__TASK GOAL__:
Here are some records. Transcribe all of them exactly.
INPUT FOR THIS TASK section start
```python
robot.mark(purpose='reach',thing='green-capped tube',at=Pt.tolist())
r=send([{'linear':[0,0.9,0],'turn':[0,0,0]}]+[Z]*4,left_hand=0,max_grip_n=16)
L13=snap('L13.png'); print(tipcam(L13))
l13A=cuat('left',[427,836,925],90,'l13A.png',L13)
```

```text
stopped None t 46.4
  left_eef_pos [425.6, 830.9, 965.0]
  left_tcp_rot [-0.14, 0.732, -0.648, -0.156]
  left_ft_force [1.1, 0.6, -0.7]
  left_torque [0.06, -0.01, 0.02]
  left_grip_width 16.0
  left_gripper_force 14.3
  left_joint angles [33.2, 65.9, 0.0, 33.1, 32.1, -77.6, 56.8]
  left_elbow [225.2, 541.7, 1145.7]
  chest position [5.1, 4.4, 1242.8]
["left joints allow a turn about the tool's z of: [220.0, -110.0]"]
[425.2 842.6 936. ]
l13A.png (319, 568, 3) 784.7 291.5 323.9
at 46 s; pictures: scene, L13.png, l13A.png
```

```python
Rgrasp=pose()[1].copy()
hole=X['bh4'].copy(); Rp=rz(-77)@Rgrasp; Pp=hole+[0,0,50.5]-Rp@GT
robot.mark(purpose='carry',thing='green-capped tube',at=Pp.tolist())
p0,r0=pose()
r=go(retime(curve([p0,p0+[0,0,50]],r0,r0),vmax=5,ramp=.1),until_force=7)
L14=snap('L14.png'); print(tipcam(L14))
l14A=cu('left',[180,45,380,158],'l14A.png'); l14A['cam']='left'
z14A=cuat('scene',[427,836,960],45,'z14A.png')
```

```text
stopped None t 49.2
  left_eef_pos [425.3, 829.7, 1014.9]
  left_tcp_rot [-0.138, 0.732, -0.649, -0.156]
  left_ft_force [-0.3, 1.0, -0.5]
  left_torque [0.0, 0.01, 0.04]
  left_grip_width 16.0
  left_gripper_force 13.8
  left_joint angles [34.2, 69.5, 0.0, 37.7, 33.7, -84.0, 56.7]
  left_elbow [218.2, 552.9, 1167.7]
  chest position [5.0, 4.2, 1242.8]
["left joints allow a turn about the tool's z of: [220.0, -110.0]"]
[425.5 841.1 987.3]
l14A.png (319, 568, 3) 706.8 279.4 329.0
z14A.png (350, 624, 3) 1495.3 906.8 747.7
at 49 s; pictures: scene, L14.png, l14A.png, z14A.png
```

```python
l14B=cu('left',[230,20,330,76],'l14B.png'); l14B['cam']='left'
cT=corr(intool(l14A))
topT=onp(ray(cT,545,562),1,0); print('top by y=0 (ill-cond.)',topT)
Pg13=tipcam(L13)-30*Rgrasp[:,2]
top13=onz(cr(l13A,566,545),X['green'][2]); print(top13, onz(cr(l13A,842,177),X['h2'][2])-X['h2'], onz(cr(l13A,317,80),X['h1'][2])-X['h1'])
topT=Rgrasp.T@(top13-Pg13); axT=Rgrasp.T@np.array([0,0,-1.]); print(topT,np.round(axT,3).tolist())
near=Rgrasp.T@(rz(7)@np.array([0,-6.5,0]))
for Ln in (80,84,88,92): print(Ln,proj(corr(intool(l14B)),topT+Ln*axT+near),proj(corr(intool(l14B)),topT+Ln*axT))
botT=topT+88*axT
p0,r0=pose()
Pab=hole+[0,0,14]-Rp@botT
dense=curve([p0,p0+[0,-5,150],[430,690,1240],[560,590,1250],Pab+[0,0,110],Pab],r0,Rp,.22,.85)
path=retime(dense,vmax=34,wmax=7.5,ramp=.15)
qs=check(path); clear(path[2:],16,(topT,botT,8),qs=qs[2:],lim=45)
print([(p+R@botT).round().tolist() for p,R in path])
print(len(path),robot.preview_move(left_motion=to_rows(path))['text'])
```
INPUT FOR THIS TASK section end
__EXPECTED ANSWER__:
```python
robot.mark(purpose='reach',thing='green-capped tube',at=Pt.tolist())
r=send([{'linear':[0,0.9,0],'turn':[0,0,0]}]+[Z]*4,left_hand=0,max_grip_n=16)
L13=snap('L13.png'); print(tipcam(L13))
l13A=cuat('left',[427,836,925],90,'l13A.png',L13)
```

```text
stopped None t 46.4
  left_eef_pos [425.6, 830.9, 965.0]
  left_tcp_rot [-0.14, 0.732, -0.648, -0.156]
  left_ft_force [1.1, 0.6, -0.7]
  left_torque [0.06, -0.01, 0.02]
  left_grip_width 16.0
  left_gripper_force 14.3
  left_joint angles [33.2, 65.9, 0.0, 33.1, 32.1, -77.6, 56.8]
  left_elbow [225.2, 541.7, 1145.7]
  chest position [5.1, 4.4, 1242.8]
["left joints allow a turn about the tool's z of: [220.0, -110.0]"]
[425.2 842.6 936. ]
l13A.png (319, 568, 3) 784.7 291.5 323.9
at 46 s; pictures: scene, L13.png, l13A.png
```

```python
Rgrasp=pose()[1].copy()
hole=X['bh4'].copy(); Rp=rz(-77)@Rgrasp; Pp=hole+[0,0,50.5]-Rp@GT
robot.mark(purpose='carry',thing='green-capped tube',at=Pp.tolist())
p0,r0=pose()
r=go(retime(curve([p0,p0+[0,0,50]],r0,r0),vmax=5,ramp=.1),until_force=7)
L14=snap('L14.png'); print(tipcam(L14))
l14A=cu('left',[180,45,380,158],'l14A.png'); l14A['cam']='left'
z14A=cuat('scene',[427,836,960],45,'z14A.png')
```

```text
stopped None t 49.2
  left_eef_pos [425.3, 829.7, 1014.9]
  left_tcp_rot [-0.138, 0.732, -0.649, -0.156]
  left_ft_force [-0.3, 1.0, -0.5]
  left_torque [0.0, 0.01, 0.04]
  left_grip_width 16.0
  left_gripper_force 13.8
  left_joint angles [34.2, 69.5, 0.0, 37.7, 33.7, -84.0, 56.7]
  left_elbow [218.2, 552.9, 1167.7]
  chest position [5.0, 4.2, 1242.8]
["left joints allow a turn about the tool's z of: [220.0, -110.0]"]
[425.5 841.1 987.3]
l14A.png (319, 568, 3) 706.8 279.4 329.0
z14A.png (350, 624, 3) 1495.3 906.8 747.7
at 49 s; pictures: scene, L14.png, l14A.png, z14A.png
```

```python
l14B=cu('left',[230,20,330,76],'l14B.png'); l14B['cam']='left'
cT=corr(intool(l14A))
topT=onp(ray(cT,545,562),1,0); print('top by y=0 (ill-cond.)',topT)
Pg13=tipcam(L13)-30*Rgrasp[:,2]
top13=onz(cr(l13A,566,545),X['green'][2]); print(top13, onz(cr(l13A,842,177),X['h2'][2])-X['h2'], onz(cr(l13A,317,80),X['h1'][2])-X['h1'])
topT=Rgrasp.T@(top13-Pg13); axT=Rgrasp.T@np.array([0,0,-1.]); print(topT,np.round(axT,3).tolist())
near=Rgrasp.T@(rz(7)@np.array([0,-6.5,0]))
for Ln in (80,84,88,92): print(Ln,proj(corr(intool(l14B)),topT+Ln*axT+near),proj(corr(intool(l14B)),topT+Ln*axT))
botT=topT+88*axT
p0,r0=pose()
Pab=hole+[0,0,14]-Rp@botT
dense=curve([p0,p0+[0,-5,150],[430,690,1240],[560,590,1250],Pab+[0,0,110],Pab],r0,Rp,.22,.85)
path=retime(dense,vmax=34,wmax=7.5,ramp=.15)
qs=check(path); clear(path[2:],16,(topT,botT,8),qs=qs[2:],lim=45)
print([(p+R@botT).round().tolist() for p,R in path])
print(len(path),robot.preview_move(left_motion=to_rows(path))['text'])
```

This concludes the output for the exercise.